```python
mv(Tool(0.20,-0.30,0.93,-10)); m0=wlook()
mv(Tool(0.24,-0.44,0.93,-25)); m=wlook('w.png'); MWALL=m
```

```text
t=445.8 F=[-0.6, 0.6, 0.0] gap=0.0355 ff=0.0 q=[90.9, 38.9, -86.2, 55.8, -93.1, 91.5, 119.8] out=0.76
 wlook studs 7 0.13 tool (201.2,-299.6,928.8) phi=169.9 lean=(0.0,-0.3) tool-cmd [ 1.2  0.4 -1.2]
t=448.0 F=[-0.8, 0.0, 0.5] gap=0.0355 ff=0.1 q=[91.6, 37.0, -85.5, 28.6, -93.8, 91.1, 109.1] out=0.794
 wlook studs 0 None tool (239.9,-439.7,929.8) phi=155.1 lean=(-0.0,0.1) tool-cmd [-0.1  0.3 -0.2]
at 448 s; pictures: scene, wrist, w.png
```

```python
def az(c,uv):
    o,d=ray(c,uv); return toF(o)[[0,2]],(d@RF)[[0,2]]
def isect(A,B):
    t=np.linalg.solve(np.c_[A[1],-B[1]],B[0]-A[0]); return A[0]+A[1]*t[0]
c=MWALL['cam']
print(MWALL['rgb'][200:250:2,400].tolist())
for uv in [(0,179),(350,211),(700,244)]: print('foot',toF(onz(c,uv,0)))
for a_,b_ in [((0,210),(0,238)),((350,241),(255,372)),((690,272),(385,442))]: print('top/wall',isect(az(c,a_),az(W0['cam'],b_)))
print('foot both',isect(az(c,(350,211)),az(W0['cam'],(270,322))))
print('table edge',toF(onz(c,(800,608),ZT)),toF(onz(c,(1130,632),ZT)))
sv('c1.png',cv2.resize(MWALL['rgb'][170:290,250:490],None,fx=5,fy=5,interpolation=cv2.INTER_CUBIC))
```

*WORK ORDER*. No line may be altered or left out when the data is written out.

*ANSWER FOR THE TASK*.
```python
mv(Tool(0.20,-0.30,0.93,-10)); m0=wlook()
mv(Tool(0.24,-0.44,0.93,-25)); m=wlook('w.png'); MWALL=m
```

```text
t=445.8 F=[-0.6, 0.6, 0.0] gap=0.0355 ff=0.0 q=[90.9, 38.9, -86.2, 55.8, -93.1, 91.5, 119.8] out=0.76
 wlook studs 7 0.13 tool (201.2,-299.6,928.8) phi=169.9 lean=(0.0,-0.3) tool-cmd [ 1.2  0.4 -1.2]
t=448.0 F=[-0.8, 0.0, 0.5] gap=0.0355 ff=0.1 q=[91.6, 37.0, -85.5, 28.6, -93.8, 91.1, 109.1] out=0.794
 wlook studs 0 None tool (239.9,-439.7,929.8) phi=155.1 lean=(-0.0,0.1) tool-cmd [-0.1  0.3 -0.2]
at 448 s; pictures: scene, wrist, w.png
```

```python
def az(c,uv):
    o,d=ray(c,uv); return toF(o)[[0,2]],(d@RF)[[0,2]]
def isect(A,B):
    t=np.linalg.solve(np.c_[A[1],-B[1]],B[0]-A[0]); return A[0]+A[1]*t[0]
c=MWALL['cam']
print(MWALL['rgb'][200:250:2,400].tolist())
for uv in [(0,179),(350,211),(700,244)]: print('foot',toF(onz(c,uv,0)))
for a_,b_ in [((0,210),(0,238)),((350,241),(255,372)),((690,272),(385,442))]: print('top/wall',isect(az(c,a_),az(W0['cam'],b_)))
print('foot both',isect(az(c,(350,211)),az(W0['cam'],(270,322))))
print('table edge',toF(onz(c,(800,608),ZT)),toF(onz(c,(1130,632),ZT)))
sv('c1.png',cv2.resize(MWALL['rgb'][170:290,250:490],None,fx=5,fy=5,interpolation=cv2.INTER_CUBIC))
```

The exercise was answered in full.